Further on productivity.  Here's a recent (?) experience in which productivity jumped when hours were cut.  Margaret Thatcher secured her political future by breaking the coal union during a strike.  But there was an earlier coal strike which the miners won.  The then prime minister, Edward Heath, thought he would end public support for the miners by cutting the pay of other workers through mandating a three day week.  Industry was to operate only three days a week to save fuel.


 “  … in Britain … between 13 December 1973 and 11 March 1974 when Edward Heath’s Conservative government imposed a three-day working week, as an emergency response to fuel shortages and the national coal strike.  It was expected that the three-day week would cut output by 40 per cent and apply irresistible pressure to the strikers to give in, but to everyone’s surprise there was little (if any) fall in production and in some factories output actually increased.  This raised the question of why, if the demand for goods and services can be met by three days’ work instead of five, the two additional days should be worked.”
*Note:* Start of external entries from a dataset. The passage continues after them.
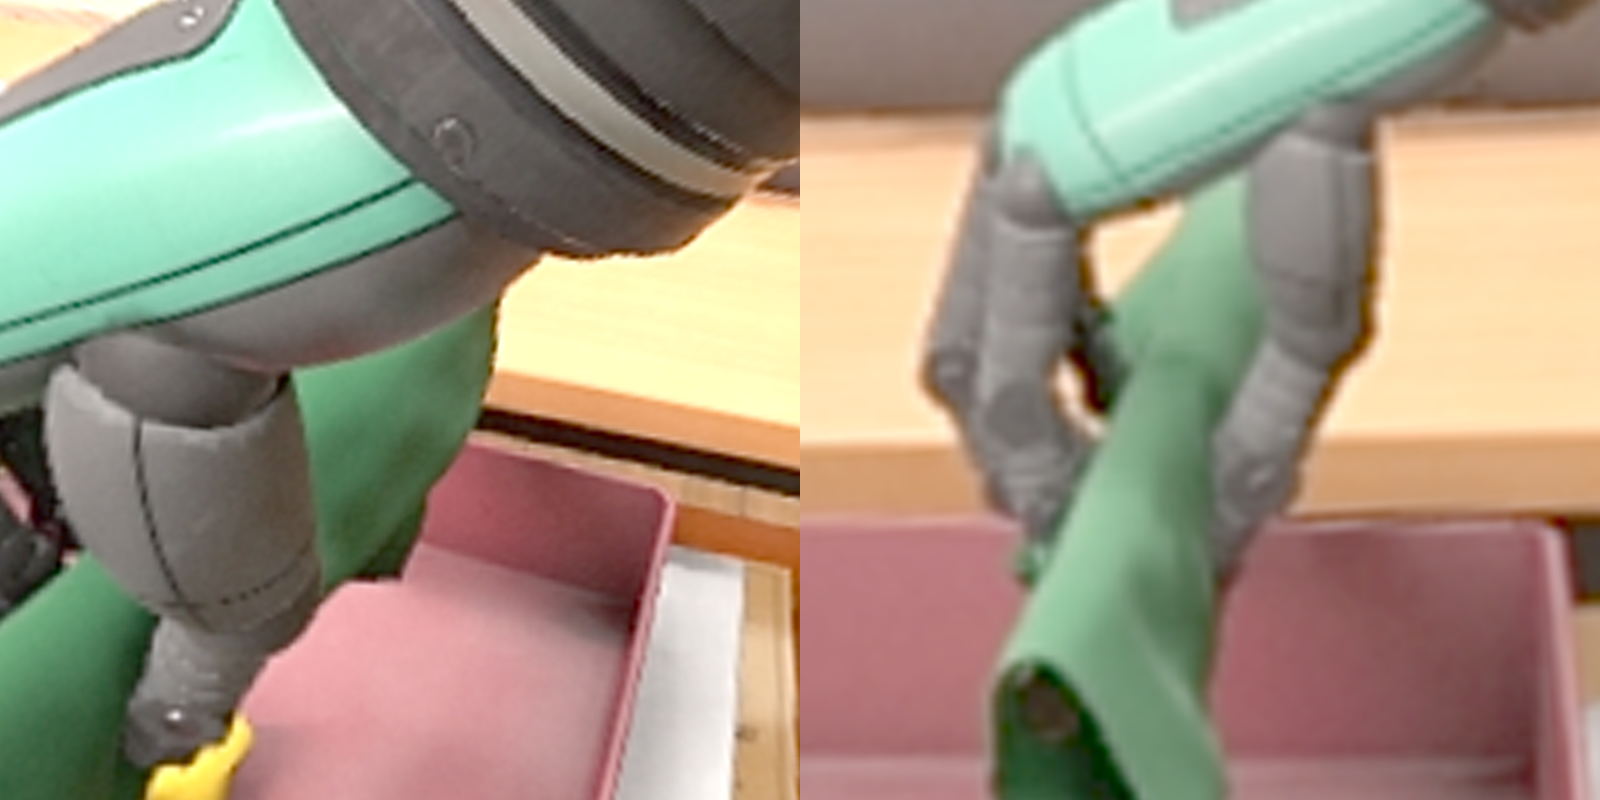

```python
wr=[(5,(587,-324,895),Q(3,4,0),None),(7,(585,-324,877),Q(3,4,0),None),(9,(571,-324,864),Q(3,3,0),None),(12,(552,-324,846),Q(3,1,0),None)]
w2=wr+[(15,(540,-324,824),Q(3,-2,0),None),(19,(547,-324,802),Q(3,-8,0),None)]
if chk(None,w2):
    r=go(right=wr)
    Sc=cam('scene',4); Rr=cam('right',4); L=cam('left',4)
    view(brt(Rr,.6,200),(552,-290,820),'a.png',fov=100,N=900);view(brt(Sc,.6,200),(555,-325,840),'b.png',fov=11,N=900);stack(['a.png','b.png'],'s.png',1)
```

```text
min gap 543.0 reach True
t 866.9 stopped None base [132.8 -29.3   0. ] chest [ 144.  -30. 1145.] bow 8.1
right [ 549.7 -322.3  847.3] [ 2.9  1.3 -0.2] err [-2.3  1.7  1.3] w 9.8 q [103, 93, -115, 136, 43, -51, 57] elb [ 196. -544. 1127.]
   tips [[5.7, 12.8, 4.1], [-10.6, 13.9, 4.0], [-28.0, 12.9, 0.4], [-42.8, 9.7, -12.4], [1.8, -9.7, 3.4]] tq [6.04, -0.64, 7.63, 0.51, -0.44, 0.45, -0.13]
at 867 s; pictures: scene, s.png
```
         Page 202 of Sleepers, Wake!  Technology & the future of work, Barry Jones, Melbourne, Oxford University Press 1982. 285 pages.

I recently checked this out with a British journalist who has written about coal strikes in the UK.  He says that it is well accepted that production held up during the three day weeks.  Factory workers were on piece work and preserved their income by producing as much during the three days as they previously produced in five.  After the regular five day week was restored, productivity returned to its previous state -- i. e. the output per hour dropped back.